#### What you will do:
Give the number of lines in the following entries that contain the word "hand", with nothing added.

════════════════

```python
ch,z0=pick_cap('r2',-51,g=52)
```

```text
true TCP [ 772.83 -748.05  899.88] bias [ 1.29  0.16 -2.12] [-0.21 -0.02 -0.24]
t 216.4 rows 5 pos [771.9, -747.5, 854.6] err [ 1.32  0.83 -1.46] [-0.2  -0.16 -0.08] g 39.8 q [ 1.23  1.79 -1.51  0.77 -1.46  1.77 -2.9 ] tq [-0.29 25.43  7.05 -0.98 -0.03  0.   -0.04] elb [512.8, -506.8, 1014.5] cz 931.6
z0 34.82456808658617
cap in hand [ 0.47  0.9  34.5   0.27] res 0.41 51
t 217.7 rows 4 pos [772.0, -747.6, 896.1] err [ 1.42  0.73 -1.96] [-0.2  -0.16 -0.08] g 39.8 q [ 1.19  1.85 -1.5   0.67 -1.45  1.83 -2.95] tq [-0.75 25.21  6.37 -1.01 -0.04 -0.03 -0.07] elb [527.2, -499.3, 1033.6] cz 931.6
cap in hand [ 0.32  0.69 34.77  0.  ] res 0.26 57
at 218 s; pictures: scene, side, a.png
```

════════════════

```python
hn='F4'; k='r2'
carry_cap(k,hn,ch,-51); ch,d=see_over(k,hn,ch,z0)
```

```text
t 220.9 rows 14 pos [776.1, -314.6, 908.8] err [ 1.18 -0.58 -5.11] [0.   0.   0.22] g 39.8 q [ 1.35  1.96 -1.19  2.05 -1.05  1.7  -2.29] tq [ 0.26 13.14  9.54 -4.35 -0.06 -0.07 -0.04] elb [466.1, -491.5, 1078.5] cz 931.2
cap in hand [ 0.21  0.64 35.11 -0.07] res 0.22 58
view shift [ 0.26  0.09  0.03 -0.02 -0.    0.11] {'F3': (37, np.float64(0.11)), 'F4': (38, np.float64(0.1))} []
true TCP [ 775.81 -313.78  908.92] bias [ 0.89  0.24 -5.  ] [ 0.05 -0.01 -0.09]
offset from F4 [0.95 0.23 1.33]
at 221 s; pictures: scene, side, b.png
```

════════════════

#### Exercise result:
3